3. Handle Async Content

protected override void SetContent(object ctx)
{
    base.SetContent(ctx);

    if (ctx is MyDataItem item)
    {
        // Set immediate content
        TitleLabel.Text = item.Title;
        
        // Handle async image loading
        if (!string.IsNullOrEmpty(item.ImageUrl))
        {
            ItemImage.Source = item.ImageUrl;
            ItemImage.IsVisible = true;
        }
        else
        {
            ItemImage.IsVisible = false;
        }
    }
}

Common Pitfalls and Solutions

Problem: Old Content Showing

Cause: Not properly resetting cell state when recycling Solution: Always reset all dynamic content in SetContent()
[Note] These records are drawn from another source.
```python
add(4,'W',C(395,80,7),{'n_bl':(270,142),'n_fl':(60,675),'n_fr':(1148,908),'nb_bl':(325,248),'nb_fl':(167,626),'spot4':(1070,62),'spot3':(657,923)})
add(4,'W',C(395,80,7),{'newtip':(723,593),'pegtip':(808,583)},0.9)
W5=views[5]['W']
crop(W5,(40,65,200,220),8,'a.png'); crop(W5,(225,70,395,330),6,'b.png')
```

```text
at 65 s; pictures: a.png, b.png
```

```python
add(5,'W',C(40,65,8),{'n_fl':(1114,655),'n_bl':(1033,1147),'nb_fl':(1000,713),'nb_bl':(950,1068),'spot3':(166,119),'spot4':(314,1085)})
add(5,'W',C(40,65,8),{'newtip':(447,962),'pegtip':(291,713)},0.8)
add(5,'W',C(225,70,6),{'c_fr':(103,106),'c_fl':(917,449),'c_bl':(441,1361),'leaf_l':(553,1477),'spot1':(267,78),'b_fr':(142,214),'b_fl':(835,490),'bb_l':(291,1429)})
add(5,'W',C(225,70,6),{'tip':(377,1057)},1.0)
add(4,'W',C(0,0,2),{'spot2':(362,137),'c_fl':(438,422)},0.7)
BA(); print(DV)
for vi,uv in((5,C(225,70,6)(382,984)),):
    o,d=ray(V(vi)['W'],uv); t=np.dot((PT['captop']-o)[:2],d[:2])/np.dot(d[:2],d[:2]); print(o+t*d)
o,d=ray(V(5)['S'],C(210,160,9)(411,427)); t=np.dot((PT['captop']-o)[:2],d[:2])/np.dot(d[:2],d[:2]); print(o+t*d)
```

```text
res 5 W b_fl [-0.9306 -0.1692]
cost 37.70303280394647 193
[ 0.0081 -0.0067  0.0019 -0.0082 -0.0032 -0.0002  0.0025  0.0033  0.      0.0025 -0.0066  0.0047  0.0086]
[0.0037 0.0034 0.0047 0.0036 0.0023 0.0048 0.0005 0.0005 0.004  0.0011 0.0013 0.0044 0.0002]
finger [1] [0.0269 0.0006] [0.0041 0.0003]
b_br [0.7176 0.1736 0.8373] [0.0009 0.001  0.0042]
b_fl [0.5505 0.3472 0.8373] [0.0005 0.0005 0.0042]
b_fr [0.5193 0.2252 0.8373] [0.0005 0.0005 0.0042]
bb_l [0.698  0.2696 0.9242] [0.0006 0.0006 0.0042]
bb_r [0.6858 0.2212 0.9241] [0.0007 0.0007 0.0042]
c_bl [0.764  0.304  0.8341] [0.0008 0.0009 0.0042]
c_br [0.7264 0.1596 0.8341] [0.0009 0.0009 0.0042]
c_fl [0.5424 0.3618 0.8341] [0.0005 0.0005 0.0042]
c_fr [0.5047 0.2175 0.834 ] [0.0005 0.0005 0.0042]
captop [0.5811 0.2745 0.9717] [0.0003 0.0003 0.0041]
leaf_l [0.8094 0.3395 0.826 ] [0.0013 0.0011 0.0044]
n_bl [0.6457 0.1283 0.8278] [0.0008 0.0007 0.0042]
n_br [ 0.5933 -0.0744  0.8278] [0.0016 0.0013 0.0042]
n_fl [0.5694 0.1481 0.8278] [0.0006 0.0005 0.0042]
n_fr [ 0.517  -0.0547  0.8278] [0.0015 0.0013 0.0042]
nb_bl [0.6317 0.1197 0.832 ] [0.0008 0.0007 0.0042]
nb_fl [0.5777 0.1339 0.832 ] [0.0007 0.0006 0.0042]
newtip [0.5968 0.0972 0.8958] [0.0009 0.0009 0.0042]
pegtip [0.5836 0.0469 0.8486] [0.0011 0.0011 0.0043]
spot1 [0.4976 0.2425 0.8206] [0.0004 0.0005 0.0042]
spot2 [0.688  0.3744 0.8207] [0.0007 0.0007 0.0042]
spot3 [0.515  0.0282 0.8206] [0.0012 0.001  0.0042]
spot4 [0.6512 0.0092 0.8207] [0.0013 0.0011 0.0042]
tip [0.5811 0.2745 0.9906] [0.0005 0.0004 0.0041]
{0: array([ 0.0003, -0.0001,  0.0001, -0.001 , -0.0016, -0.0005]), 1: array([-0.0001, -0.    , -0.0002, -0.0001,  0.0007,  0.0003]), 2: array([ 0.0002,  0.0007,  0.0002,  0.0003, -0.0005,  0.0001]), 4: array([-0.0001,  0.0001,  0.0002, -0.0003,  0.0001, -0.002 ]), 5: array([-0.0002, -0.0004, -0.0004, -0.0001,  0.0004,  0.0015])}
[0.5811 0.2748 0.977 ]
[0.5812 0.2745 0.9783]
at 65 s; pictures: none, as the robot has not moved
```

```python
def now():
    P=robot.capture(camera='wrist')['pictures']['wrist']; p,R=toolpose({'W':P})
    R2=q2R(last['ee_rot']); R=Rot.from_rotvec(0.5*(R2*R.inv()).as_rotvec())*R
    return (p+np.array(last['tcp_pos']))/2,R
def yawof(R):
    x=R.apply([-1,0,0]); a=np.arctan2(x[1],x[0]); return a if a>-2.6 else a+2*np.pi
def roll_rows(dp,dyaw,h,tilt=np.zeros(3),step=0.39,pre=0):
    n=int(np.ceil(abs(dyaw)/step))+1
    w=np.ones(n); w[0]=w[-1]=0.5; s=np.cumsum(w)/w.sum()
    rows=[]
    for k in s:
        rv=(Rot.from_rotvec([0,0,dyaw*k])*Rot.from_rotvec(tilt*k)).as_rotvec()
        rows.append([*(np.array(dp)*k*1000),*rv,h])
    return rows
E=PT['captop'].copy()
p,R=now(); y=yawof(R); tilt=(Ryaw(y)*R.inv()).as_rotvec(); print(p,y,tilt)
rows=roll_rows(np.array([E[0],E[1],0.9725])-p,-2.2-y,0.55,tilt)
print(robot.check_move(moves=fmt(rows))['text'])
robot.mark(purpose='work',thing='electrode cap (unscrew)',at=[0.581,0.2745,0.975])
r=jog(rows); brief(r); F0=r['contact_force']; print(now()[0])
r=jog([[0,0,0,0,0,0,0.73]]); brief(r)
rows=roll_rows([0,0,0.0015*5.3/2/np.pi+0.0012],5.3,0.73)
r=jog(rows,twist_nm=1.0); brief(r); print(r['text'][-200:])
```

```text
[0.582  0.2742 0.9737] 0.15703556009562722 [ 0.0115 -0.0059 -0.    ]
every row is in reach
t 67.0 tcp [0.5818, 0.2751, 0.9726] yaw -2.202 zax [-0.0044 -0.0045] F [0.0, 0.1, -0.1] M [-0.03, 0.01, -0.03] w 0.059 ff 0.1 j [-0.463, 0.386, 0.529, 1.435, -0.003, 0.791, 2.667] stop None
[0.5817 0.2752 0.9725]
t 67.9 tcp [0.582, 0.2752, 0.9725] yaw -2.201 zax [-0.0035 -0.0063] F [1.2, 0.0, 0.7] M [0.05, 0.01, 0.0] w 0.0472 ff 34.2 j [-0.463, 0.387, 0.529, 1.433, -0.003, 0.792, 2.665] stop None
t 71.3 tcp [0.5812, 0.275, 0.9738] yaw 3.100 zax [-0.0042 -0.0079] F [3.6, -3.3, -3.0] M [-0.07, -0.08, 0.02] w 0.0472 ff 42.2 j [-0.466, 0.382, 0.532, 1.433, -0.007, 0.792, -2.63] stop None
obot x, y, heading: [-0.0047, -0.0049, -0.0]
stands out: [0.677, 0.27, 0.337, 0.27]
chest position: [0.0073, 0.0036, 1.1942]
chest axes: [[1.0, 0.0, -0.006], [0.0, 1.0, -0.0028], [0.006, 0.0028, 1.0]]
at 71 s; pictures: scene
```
Problem: Incorrect Heights

Cause: Using wrong measure strategy for your content type Solution: Choose appropriate MeasureItemsStrategy based on your data

Problem: Poor Scrolling Performance

Cause: Not using proper caching or too many complex operations in SetContent() Solution: Use appropriate UseCache values and optimize content updates

Advanced Example: Multi-Type Cell

public partial class NewsCell : SkiaDynamicDrawnCell
{
    protected override void SetContent(object ctx)
    {
        base.SetContent(ctx);

        if (ctx is NewsItem news)
        {
            // Reset all content visibility
            HideAllContent();
            
            // Configure based on content type
            switch (news.Type)
            {
                case NewsType.Text:
                    ConfigureTextPost(news);
                    break;
                case NewsType.Image:
                    ConfigureImagePost(news);
                    break;
                case NewsType.Video:
                    ConfigureVideoPost(news);
                    break;
            }
        }
    }
    
    private void HideAllContent()
    {
        TextContent.IsVisible = false;
        ImageContent.IsVisible = false;
        VideoContent.IsVisible = false;
    }
    
    private void ConfigureTextPost(NewsItem news)
    {
        TextContent.Text = news.Content;
        TextContent.IsVisible = true;
    }
    
    // ... other configuration methods
}

Conclusion

Recycled cells with SkiaDynamicDrawnCell and the experimental MeasureVisible strategy provide the foundation for building high-performance lists in DrawnUI. By understanding these concepts and applying the best practices outlined here, you can create smooth, efficient scrolling experiences even with large datasets and complex cell layouts.

For a complete working example, see the News Feed Tutorial which demonstrates all these concepts in action.